La bala y la vida sin salida de los Deivis venezolanos en las calles de Bogotá | Internacional


Deivis tiene 26 años, cinco hijos en Venezuela, uno en Colombia, un perro que ladra y una bala alojada en la espalda. La silueta del plomo levanta su piel en forma de cohete. Fue agredido por ladrones cuando regresaba a casa en bicicleta por la noche. Acababa de reunir el dinero para comprarlo y luchó para que no se lo quitaran. Recibió un disparo en el lado derecho del pecho que le perforó un pulmón. Una organización cubrió 13 días de hospitalización para él. El día 14, sin dinero, se registró y salió a la calle a pedir unos pesos con la bala en el cuerpo.

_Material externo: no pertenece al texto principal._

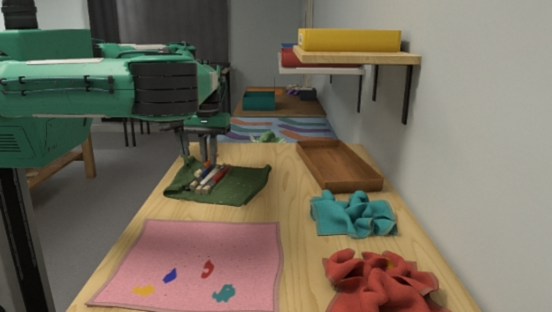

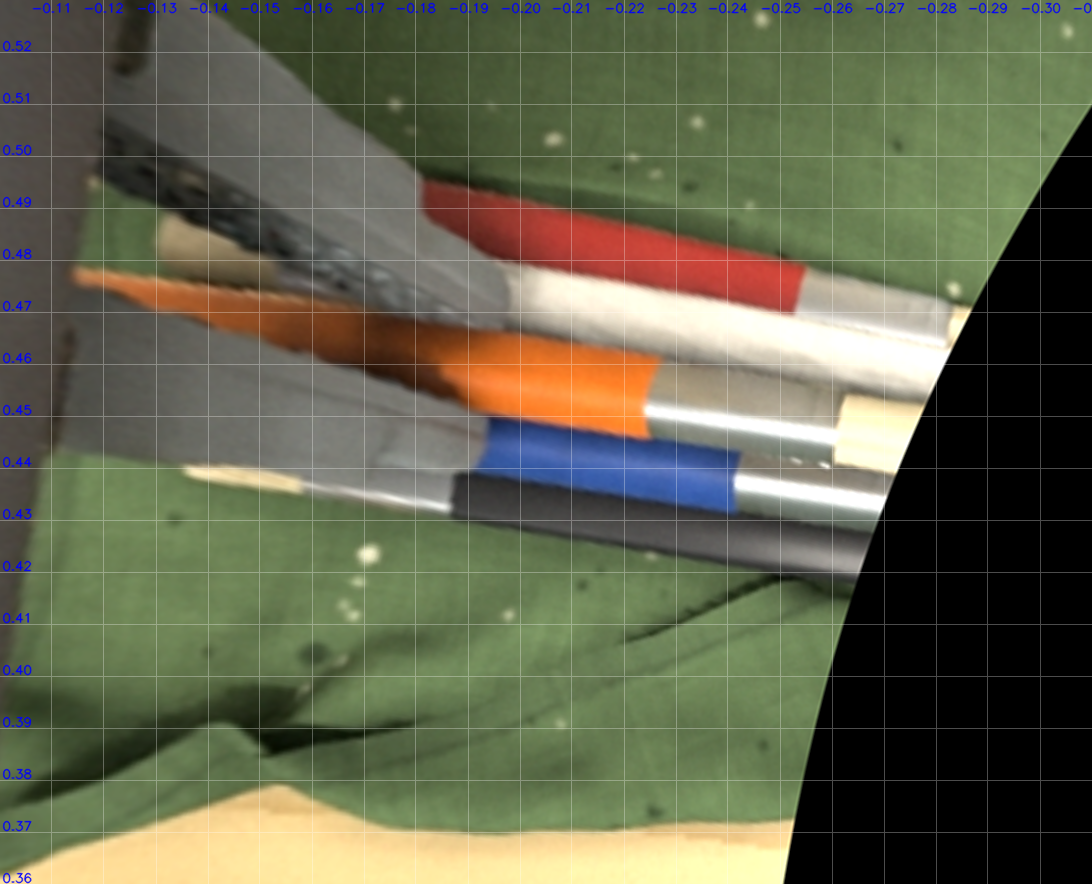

Un año después, espera conseguir papeles para deshacerse de la bala y todos los problemas que hacen que su vida sea «tan agotadora». Si regulariza su situación, como el gobierno colombiano se ha comprometido a hacer con un millón de venezolanos, puede volver al médico para que le retiren la inyección. También podía dejar de «caminar de aquí para allá», con la niña de la mano, para cobrar los pesos del día.

Todo empezó con el «me voy de aquí» que Deivis Barrios anunció a su pareja, Yusnai Blanco, en enero de 2020 en Caracas. Estaba cansado de hacer filas interminables para conseguir un paquete de harina de arepa o esperar a que cerrara la panadería y sacar la basura. “A veces se abría y salían pasteles enteros o frascos con una buena cantidad de chocolate”, dice, dibujando el tamaño del pastel con las manos. Yusnai, de 33 años, dijo que iría con él. Llevaron a su hija de seis años -la menor de las ocho que hacen entre las dos-, vendieron lo que sobró y subieron a un autobús hasta el punto fronterizo de San Antonio (Venezuela). Allí, indocumentados porque «los pasaportes en Venezuela son muy caros», cruzaron a pie por el paso ilegal, conocido como el sendero. En Cúcuta (Colombia) caminaron los 555 kilómetros hasta Bogotá en camión. Tardaron casi 20 días en llegar.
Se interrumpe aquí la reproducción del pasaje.